Autumn is the best time to plant roses. Many of these prickly plants were grafted - that is, a particularly beautifully flowering but sensitive specimen was placed on a particularly resistant or strong-growing one - so that some inexperienced gardeners are now wondering: where to put the grafting site?

Knowing where the rose is grafted is important

Grafting place belongs underground

With grafted roses, the grafting point should always be buried at least five, better seven to ten centimeters deep in the ground. There are several reasons for this:

1. Grafting sites are particularly sensitive to frost damage and injury.
2. This is where roses “break” easily, so burying them can provide some protection.
3. Grafted roses tend to be very sensitive to frost and cold winter air, so burying the graft site provides basic winter protection - which can also be enhanced with soil mounding.
4. Grafted roses often only show weak growth. With a bit of luck, roots will sprout from the grafting area over time, so that at some point the hybrid tea will literally “stand on its own two feet”.

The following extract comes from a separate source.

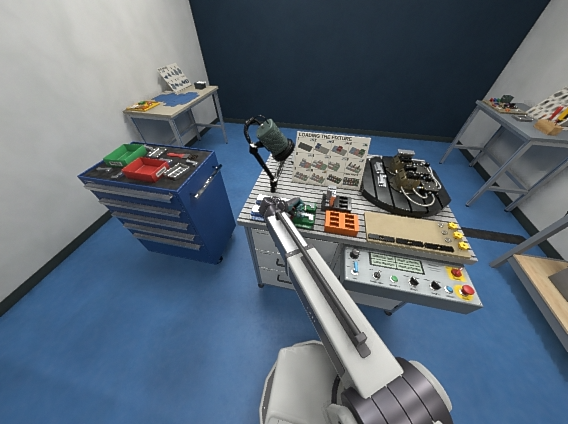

Exception: rose stems and wild roses

Only with rose stems should you not dig the grafting point into the ground. In this case, you would have to sink the entire trunk, because the thickening is located directly below the crown. However, you can winter stem roses that are still young and sufficiently flexible by pressing down the crown and burying it together with the grafting point.

How do you recognize the finishing point?

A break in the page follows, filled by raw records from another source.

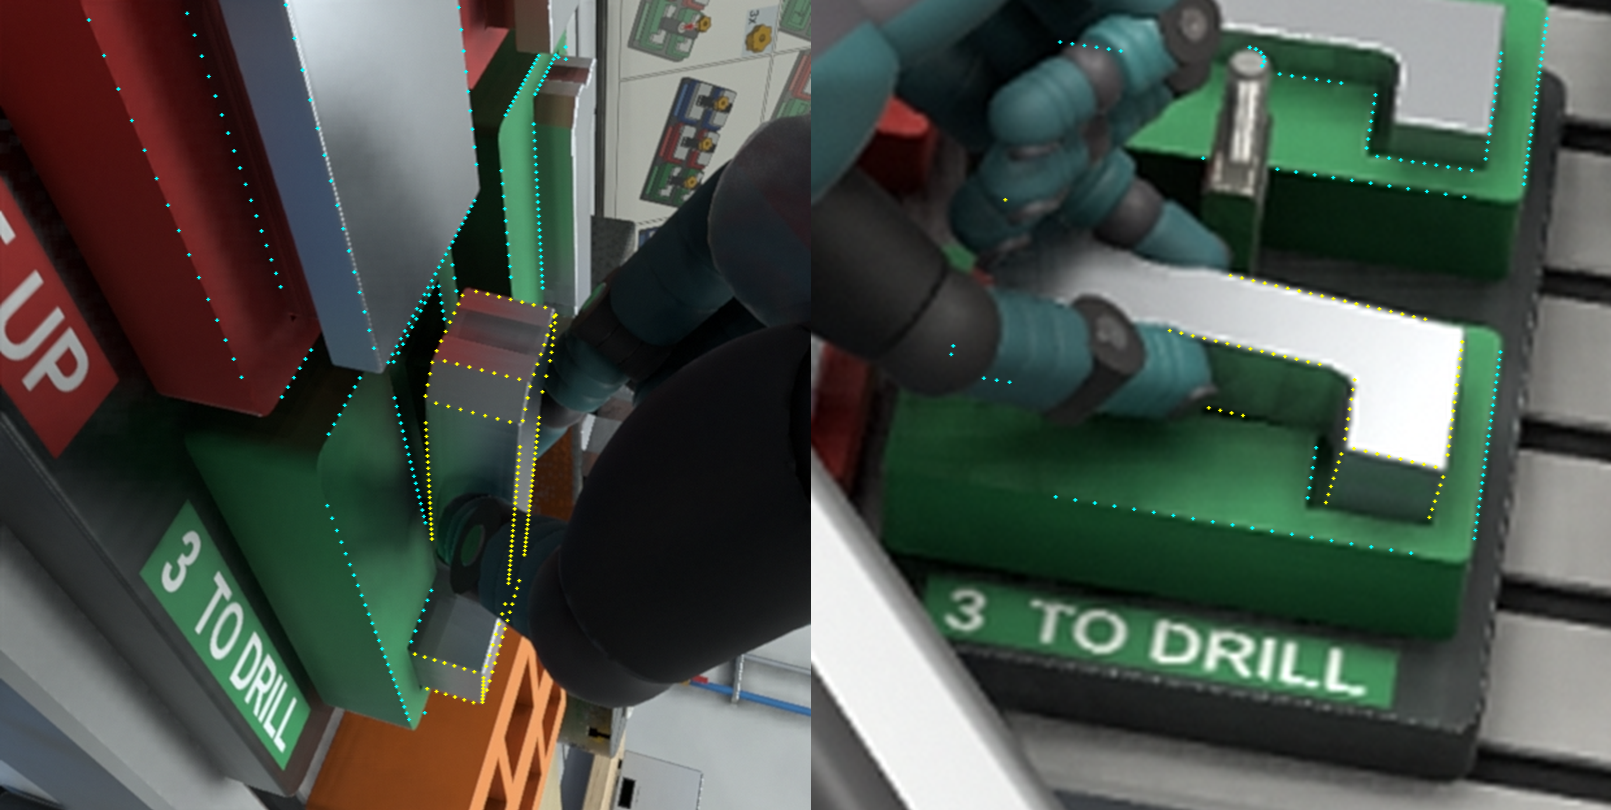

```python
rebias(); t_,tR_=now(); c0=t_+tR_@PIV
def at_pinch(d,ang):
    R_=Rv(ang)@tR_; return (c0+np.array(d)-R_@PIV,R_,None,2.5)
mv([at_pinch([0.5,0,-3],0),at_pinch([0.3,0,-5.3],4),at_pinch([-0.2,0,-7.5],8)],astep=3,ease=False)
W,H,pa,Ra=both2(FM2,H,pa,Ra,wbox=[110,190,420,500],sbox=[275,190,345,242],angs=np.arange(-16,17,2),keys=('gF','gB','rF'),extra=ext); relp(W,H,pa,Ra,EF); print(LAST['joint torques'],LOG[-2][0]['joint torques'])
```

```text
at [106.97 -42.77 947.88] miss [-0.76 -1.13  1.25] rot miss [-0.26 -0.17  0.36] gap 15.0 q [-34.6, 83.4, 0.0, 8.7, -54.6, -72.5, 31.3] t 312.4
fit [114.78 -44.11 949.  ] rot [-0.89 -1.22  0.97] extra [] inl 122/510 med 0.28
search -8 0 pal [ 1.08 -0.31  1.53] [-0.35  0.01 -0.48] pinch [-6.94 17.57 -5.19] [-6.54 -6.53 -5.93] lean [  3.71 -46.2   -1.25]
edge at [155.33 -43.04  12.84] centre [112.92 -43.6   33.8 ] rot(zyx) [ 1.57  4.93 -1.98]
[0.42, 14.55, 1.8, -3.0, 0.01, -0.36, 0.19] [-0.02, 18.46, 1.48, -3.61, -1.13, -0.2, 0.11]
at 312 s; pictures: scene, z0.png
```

With roses (with the exception of standard roses), the grafting point is always just above the roots. This is a thickening above which all shoots sprout - ideally at least. Shoots that grow below this knob are usually wild shoots (i.e. they come from the rootstock) and are therefore not desirable.

Protect grafting site

The graft site should be protected not only by burial but also in other ways. This protection is particularly important in winter, which is why roses should always be piled up. This warming earth cover is at best covered with fir brushwood, which serves both protection and aesthetics. After all, who likes to stare at bare heaps of earth for months at a time?

tips

If you are unsure about the distinction between noble and wild shoots, the following rule of thumb will help you: Hybrid tea roses always have five leaves on a shoot, while most wild roses used as a rootstock have six to seven.